Mitrophorus leucophaea

Scientific classification
- Kingdom: Animalia
- Phylum: Arthropoda
- Class: Insecta
- Order: Coleoptera
- Suborder: Polyphaga
- Infraorder: Scarabaeiformia
- Family: Scarabaeidae
- Genus: Mitrophorus
- Species: M. leucophaea
- Binomial name: Mitrophorus leucophaea (Blanchard, 1850)
- Synonyms: Gymnoloma leucophaea Blanchard, 1850 ; Mitrophorus ateuchoides Burmeister, 1844 ;

= Mitrophorus leucophaea =

- Genus: Mitrophorus
- Species: leucophaea
- Authority: (Blanchard, 1850)

Species of beetle

Mitrophorus leucophaea is a species of beetle of the family Scarabaeidae. It is found in South Africa (Western Cape).

== Description ==
Adults reach a length of about 7 mm.
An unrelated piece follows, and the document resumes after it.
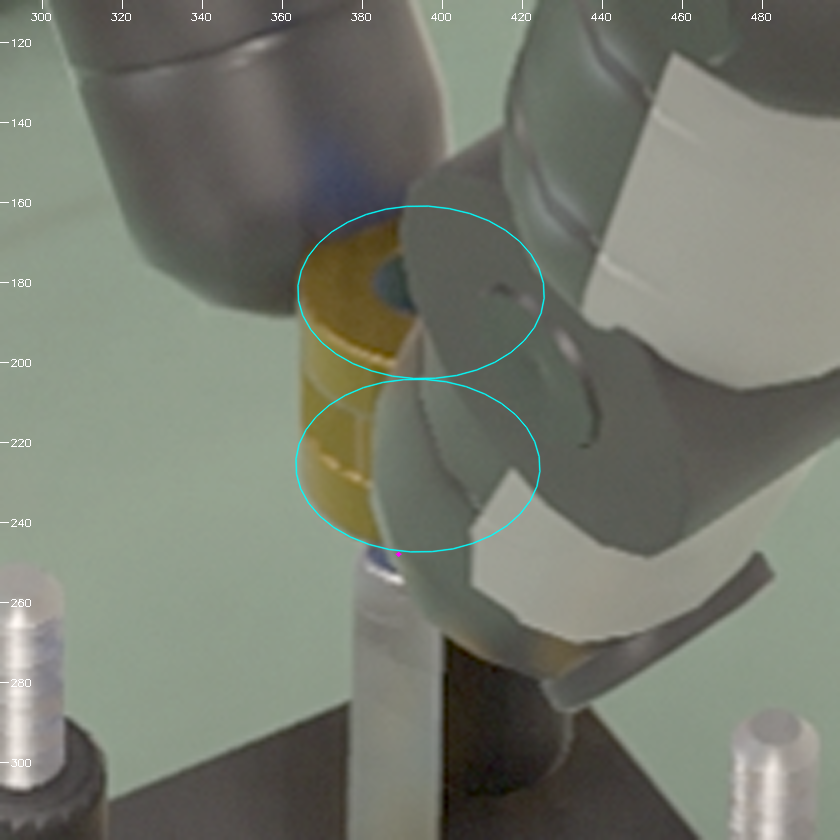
They are black, with the scutellum, elytra, the pygidial part and the abdomen entirely covered with minute contiguous flavous or sulphur-yellow scales. The pronotum is also covered with appressed sub-squamose hairs, as well as with a flavescent pubescence, and along the base there is a broad band of scales. The head is pubescent and rugose. The elytra are elongate, sub-rufescent, sub-cylindrical, not emarginate laterally and bi-costulate on each side.